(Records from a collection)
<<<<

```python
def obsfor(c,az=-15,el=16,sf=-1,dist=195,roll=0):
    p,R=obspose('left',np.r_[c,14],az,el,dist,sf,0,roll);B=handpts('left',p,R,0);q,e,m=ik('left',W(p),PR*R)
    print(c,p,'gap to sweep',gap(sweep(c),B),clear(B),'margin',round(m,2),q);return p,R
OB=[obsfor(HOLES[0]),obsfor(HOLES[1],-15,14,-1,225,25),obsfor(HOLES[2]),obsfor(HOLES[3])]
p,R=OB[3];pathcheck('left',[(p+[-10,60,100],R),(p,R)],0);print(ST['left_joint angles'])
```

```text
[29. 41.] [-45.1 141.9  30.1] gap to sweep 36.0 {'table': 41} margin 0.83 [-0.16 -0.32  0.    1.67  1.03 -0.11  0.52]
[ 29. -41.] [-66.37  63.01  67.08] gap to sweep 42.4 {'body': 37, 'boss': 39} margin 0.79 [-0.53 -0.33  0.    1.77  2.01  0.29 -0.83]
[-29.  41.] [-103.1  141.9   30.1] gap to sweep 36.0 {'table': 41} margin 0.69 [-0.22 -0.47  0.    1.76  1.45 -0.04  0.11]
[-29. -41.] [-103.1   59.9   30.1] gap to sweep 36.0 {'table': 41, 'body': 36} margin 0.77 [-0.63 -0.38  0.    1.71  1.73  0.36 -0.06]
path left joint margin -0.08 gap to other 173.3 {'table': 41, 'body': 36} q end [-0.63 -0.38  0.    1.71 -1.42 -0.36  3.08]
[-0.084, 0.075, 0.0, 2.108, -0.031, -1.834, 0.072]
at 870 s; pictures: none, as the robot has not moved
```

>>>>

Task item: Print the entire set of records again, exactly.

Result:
```python
def obsfor(c,az=-15,el=16,sf=-1,dist=195,roll=0):
    p,R=obspose('left',np.r_[c,14],az,el,dist,sf,0,roll);B=handpts('left',p,R,0);q,e,m=ik('left',W(p),PR*R)
    print(c,p,'gap to sweep',gap(sweep(c),B),clear(B),'margin',round(m,2),q);return p,R
OB=[obsfor(HOLES[0]),obsfor(HOLES[1],-15,14,-1,225,25),obsfor(HOLES[2]),obsfor(HOLES[3])]
p,R=OB[3];pathcheck('left',[(p+[-10,60,100],R),(p,R)],0);print(ST['left_joint angles'])
```

```text
[29. 41.] [-45.1 141.9  30.1] gap to sweep 36.0 {'table': 41} margin 0.83 [-0.16 -0.32  0.    1.67  1.03 -0.11  0.52]
[ 29. -41.] [-66.37  63.01  67.08] gap to sweep 42.4 {'body': 37, 'boss': 39} margin 0.79 [-0.53 -0.33  0.    1.77  2.01  0.29 -0.83]
[-29.  41.] [-103.1  141.9   30.1] gap to sweep 36.0 {'table': 41} margin 0.69 [-0.22 -0.47  0.    1.76  1.45 -0.04  0.11]
[-29. -41.] [-103.1   59.9   30.1] gap to sweep 36.0 {'table': 41, 'body': 36} margin 0.77 [-0.63 -0.38  0.    1.71  1.73  0.36 -0.06]
path left joint margin -0.08 gap to other 173.3 {'table': 41, 'body': 36} q end [-0.63 -0.38  0.    1.71 -1.42 -0.36  3.08]
[-0.084, 0.075, 0.0, 2.108, -0.031, -1.834, 0.072]
at 870 s; pictures: none, as the robot has not moved
```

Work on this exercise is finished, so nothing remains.